The site was known as the Montreal Botanical gardens and was open to the general public. The Gardens included greenhouses with a total area of 455 square metres (4,900 square feet), comprising "three temperate houses and one mixed stove house." The collection included "a large representation of type groups suited to purposes of instruction, and an especially valuable collection of Australasian plants chiefly derived from donations by the late Baron Von Mueller of Melbourne."

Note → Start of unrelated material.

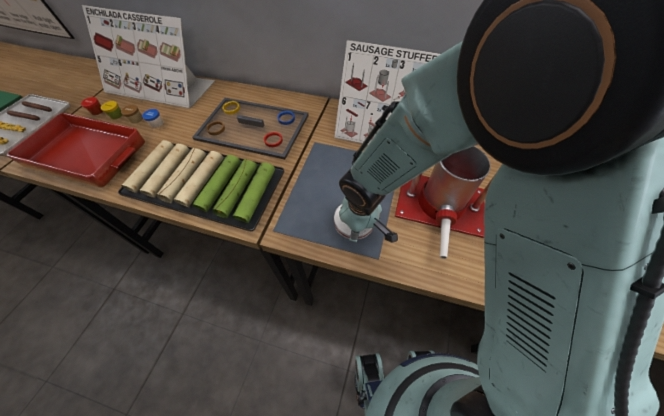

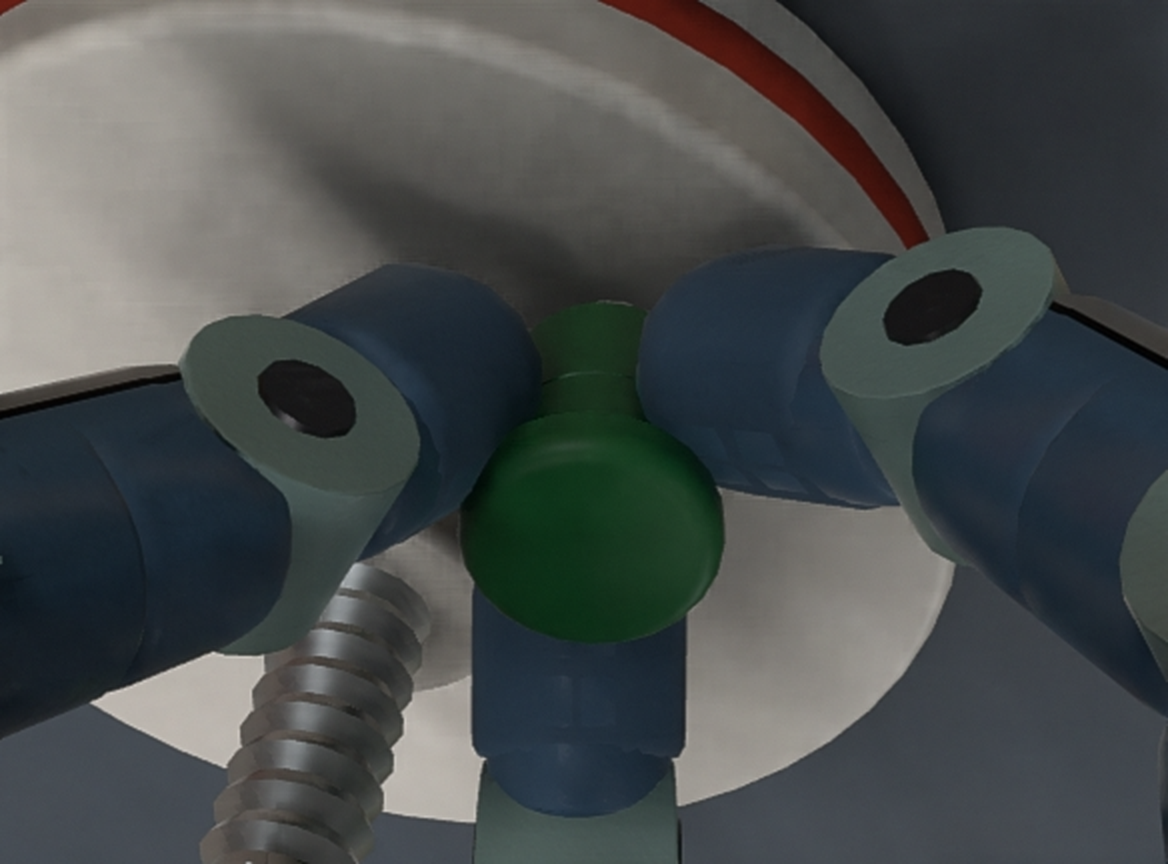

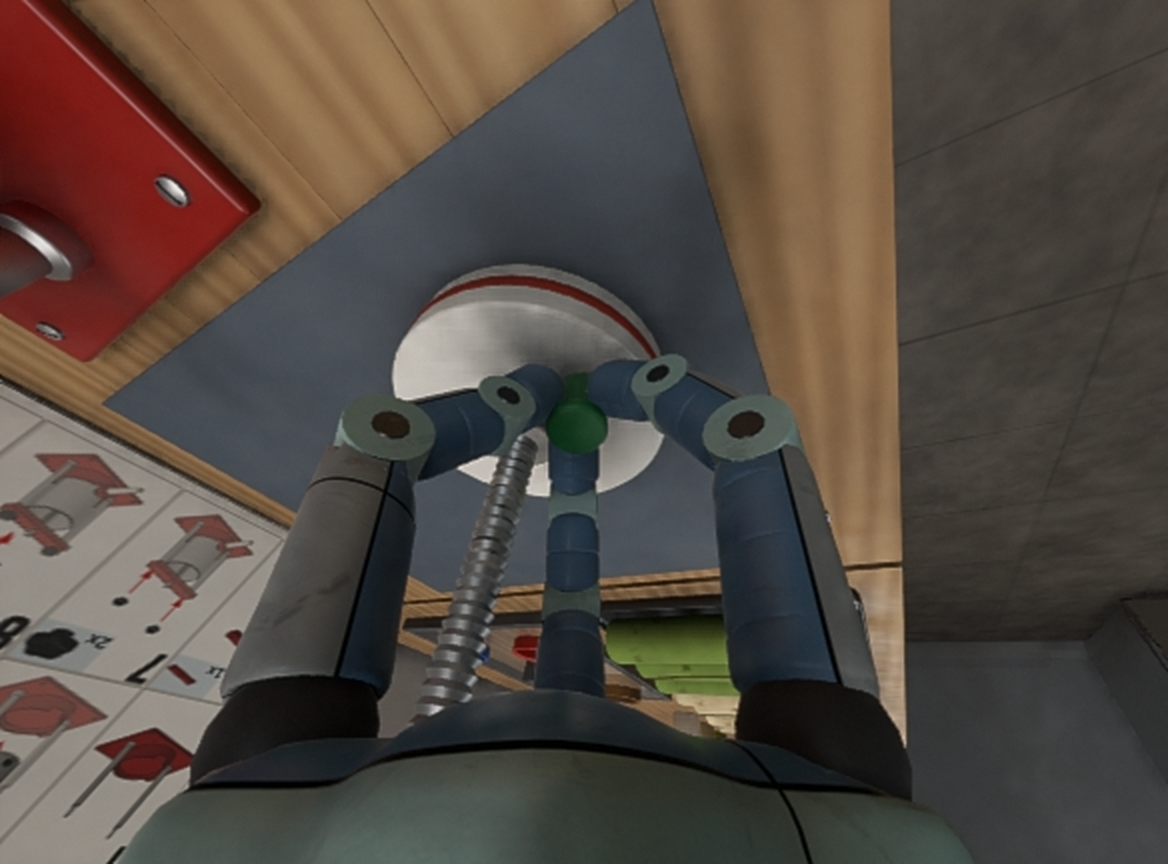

The Montreal Botanical Gardens on Côte-des-Neiges Road ceased to exist around 1901. According to McGill University's annual report, Director David P. Penhallow reported that the uncertain year-to-year lease arrangement made it unwise to invest in permanent improvements, forcing the collections to be "kept within such limits as would barely suffice to meet the ordinary requirements of class instruction." The loss of the lease resulted in what Penhallow described as "a sacrifice of nearly all this material," effectively ending eighteen years of botanical garden development at the site. In 1907 McGill opened MacDonald College in Sainte-Anne-de-Bellevue, which became the nexus for plant and agricultural sciences at McGill.

In 1931, the City of Montreal founded what is now the Montreal Botanical Garden, a site comprising 75 hectares (190 acres) of thematic gardens and greenhouses, in the East End of Montreal.